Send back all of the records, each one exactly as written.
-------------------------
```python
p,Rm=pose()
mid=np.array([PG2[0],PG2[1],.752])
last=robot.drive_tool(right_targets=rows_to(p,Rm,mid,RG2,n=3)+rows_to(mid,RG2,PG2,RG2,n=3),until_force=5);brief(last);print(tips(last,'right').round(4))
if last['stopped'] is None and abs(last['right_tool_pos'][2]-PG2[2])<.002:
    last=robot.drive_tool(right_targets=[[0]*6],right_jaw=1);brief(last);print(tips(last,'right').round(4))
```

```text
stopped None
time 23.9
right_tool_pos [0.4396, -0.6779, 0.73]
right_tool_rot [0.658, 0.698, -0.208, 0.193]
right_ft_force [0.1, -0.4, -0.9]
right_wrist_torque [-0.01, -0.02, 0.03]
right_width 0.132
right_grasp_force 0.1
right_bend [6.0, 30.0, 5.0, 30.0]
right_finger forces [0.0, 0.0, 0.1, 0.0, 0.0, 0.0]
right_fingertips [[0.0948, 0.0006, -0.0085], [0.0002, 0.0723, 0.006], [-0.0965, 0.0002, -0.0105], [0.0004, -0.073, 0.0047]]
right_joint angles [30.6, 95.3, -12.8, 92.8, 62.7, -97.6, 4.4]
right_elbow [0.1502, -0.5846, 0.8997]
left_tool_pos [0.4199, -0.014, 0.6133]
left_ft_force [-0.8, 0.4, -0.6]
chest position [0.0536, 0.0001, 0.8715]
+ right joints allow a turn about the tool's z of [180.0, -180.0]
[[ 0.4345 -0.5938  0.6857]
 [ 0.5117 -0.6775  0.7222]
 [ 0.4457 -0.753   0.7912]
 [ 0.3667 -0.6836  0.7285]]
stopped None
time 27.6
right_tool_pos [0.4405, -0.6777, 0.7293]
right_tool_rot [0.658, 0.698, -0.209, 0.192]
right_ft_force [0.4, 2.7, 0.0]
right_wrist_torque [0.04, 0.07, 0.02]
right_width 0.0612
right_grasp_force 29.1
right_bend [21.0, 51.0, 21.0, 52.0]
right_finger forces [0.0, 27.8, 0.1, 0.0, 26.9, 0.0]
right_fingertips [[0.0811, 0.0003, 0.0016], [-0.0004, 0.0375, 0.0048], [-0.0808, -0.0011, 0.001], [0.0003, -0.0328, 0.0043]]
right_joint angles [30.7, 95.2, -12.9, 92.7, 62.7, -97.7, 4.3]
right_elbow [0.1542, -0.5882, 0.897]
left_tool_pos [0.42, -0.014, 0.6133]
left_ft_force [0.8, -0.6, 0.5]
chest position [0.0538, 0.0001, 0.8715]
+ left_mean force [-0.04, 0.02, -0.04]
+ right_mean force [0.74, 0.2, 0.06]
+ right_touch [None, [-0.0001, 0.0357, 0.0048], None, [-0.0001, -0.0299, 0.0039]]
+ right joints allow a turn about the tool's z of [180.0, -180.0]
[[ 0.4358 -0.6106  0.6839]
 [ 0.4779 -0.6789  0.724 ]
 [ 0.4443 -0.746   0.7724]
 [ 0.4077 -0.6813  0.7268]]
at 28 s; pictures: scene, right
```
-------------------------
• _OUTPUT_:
```python
p,Rm=pose()
mid=np.array([PG2[0],PG2[1],.752])
last=robot.drive_tool(right_targets=rows_to(p,Rm,mid,RG2,n=3)+rows_to(mid,RG2,PG2,RG2,n=3),until_force=5);brief(last);print(tips(last,'right').round(4))
if last['stopped'] is None and abs(last['right_tool_pos'][2]-PG2[2])<.002:
    last=robot.drive_tool(right_targets=[[0]*6],right_jaw=1);brief(last);print(tips(last,'right').round(4))
```

```text
stopped None
time 23.9
right_tool_pos [0.4396, -0.6779, 0.73]
right_tool_rot [0.658, 0.698, -0.208, 0.193]
right_ft_force [0.1, -0.4, -0.9]
right_wrist_torque [-0.01, -0.02, 0.03]
right_width 0.132
right_grasp_force 0.1
right_bend [6.0, 30.0, 5.0, 30.0]
right_finger forces [0.0, 0.0, 0.1, 0.0, 0.0, 0.0]
right_fingertips [[0.0948, 0.0006, -0.0085], [0.0002, 0.0723, 0.006], [-0.0965, 0.0002, -0.0105], [0.0004, -0.073, 0.0047]]
right_joint angles [30.6, 95.3, -12.8, 92.8, 62.7, -97.6, 4.4]
right_elbow [0.1502, -0.5846, 0.8997]
left_tool_pos [0.4199, -0.014, 0.6133]
left_ft_force [-0.8, 0.4, -0.6]
chest position [0.0536, 0.0001, 0.8715]
+ right joints allow a turn about the tool's z of [180.0, -180.0]
[[ 0.4345 -0.5938  0.6857]
 [ 0.5117 -0.6775  0.7222]
 [ 0.4457 -0.753   0.7912]
 [ 0.3667 -0.6836  0.7285]]
stopped None
time 27.6
right_tool_pos [0.4405, -0.6777, 0.7293]
right_tool_rot [0.658, 0.698, -0.209, 0.192]
right_ft_force [0.4, 2.7, 0.0]
right_wrist_torque [0.04, 0.07, 0.02]
right_width 0.0612
right_grasp_force 29.1
right_bend [21.0, 51.0, 21.0, 52.0]
right_finger forces [0.0, 27.8, 0.1, 0.0, 26.9, 0.0]
right_fingertips [[0.0811, 0.0003, 0.0016], [-0.0004, 0.0375, 0.0048], [-0.0808, -0.0011, 0.001], [0.0003, -0.0328, 0.0043]]
right_joint angles [30.7, 95.2, -12.9, 92.7, 62.7, -97.7, 4.3]
right_elbow [0.1542, -0.5882, 0.897]
left_tool_pos [0.42, -0.014, 0.6133]
left_ft_force [0.8, -0.6, 0.5]
chest position [0.0538, 0.0001, 0.8715]
+ left_mean force [-0.04, 0.02, -0.04]
+ right_mean force [0.74, 0.2, 0.06]
+ right_touch [None, [-0.0001, 0.0357, 0.0048], None, [-0.0001, -0.0299, 0.0039]]
+ right joints allow a turn about the tool's z of [180.0, -180.0]
[[ 0.4358 -0.6106  0.6839]
 [ 0.4779 -0.6789  0.724 ]
 [ 0.4443 -0.746   0.7724]
 [ 0.4077 -0.6813  0.7268]]
at 28 s; pictures: scene, right
```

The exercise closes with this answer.